The proposed designs take inspiration from one of Nashua’s great prides - The Nashua Manufacturing Company, and its once famous textile industry.
It aims to create an integrated environment encapsulating Nashua’s illustrious past, vibrant present and future visions. The objective is to make people appreciate the past and understand that it paves the way for the future.
Hence, the 20 conceptual designs strive to incorporate the characteristics of Nashua’s textile industry foundations into modern architectural functionality - from unique dustbins, to non-symmetrical street lights, to an all new museum - showing how nature’s fibers were weaved into new creations as they passed through man-made mechanical processes. An illustration of how an appreciation of the past can inspire the future by making it a present actuality.
The proposed concepts also incorporated other design requirements including: economic development; landscape architecture; improvement in the quality of life for Nashua’s citizens; environmental integrity; and public space for better communication.
The clearest examples of all the above concerns can be in seen in the connectivity of five of the conceptual designs.

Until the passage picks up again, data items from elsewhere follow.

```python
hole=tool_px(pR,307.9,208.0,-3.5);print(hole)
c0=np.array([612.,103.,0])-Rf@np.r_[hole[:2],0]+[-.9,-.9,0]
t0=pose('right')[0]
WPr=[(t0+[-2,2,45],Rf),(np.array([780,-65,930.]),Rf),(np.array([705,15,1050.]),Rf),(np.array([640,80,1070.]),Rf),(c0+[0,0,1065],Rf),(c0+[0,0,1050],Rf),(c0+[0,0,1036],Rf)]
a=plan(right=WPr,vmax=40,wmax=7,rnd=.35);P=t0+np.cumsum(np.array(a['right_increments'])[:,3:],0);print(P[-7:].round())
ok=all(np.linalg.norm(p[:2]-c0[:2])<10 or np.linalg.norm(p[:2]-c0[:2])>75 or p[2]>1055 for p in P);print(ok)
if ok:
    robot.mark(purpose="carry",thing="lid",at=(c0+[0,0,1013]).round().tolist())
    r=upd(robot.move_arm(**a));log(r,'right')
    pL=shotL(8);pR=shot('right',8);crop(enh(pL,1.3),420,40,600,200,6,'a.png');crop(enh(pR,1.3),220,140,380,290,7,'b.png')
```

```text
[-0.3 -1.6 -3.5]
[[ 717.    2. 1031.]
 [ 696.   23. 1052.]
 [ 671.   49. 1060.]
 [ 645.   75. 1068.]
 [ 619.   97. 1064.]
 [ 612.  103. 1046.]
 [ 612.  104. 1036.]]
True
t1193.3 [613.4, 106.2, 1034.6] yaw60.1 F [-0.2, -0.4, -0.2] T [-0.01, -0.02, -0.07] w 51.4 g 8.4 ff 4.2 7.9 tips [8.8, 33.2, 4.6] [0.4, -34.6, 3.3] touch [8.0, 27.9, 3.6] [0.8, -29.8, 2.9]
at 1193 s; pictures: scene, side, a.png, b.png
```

It starts with the new Millyard Bridge and its fabric-like design that combines modernity with Nashua’s past - a symbolic inspiration that futures can be built with the past as a foundation.

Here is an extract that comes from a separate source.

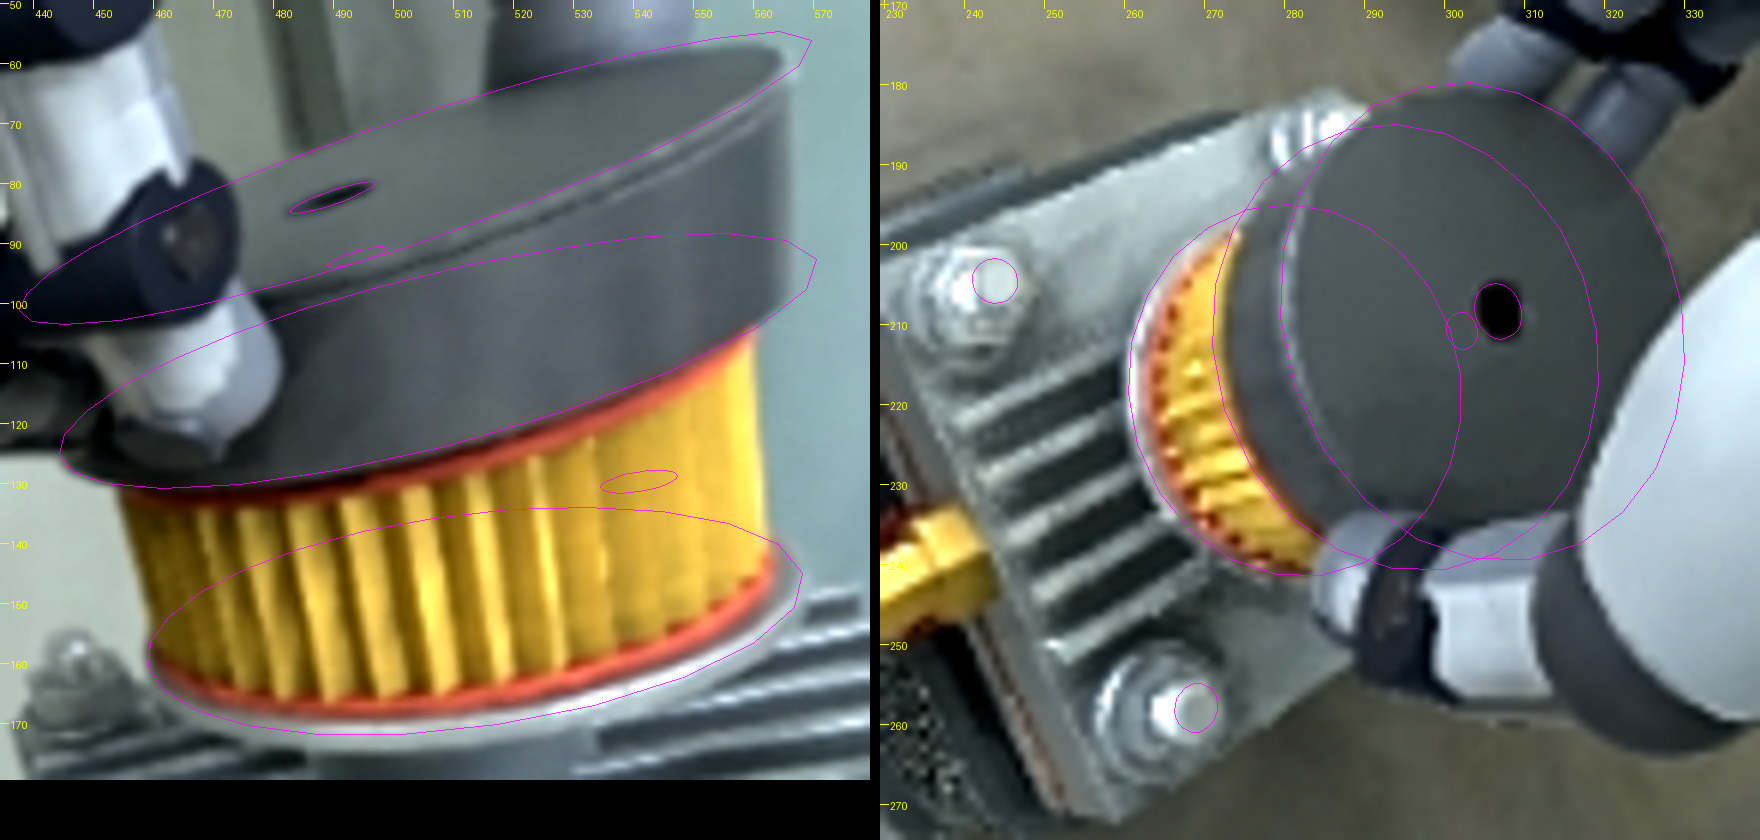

This is followed by retaining the Boiler Smoke House Stack chimney as the entrance to the Millyard, and a historic reminder of what the area was.
The new Contemporary Art and Culture Museum will now become another landmark, and an additional source of economic growth via tourism.
The Memorial, with its 34 pillars, tells the story of the 34 mill buildings and related structures along the Millyard earmarked for demolition.
Finally, The Habitat with its fabric inspired design especially to increase communication between people.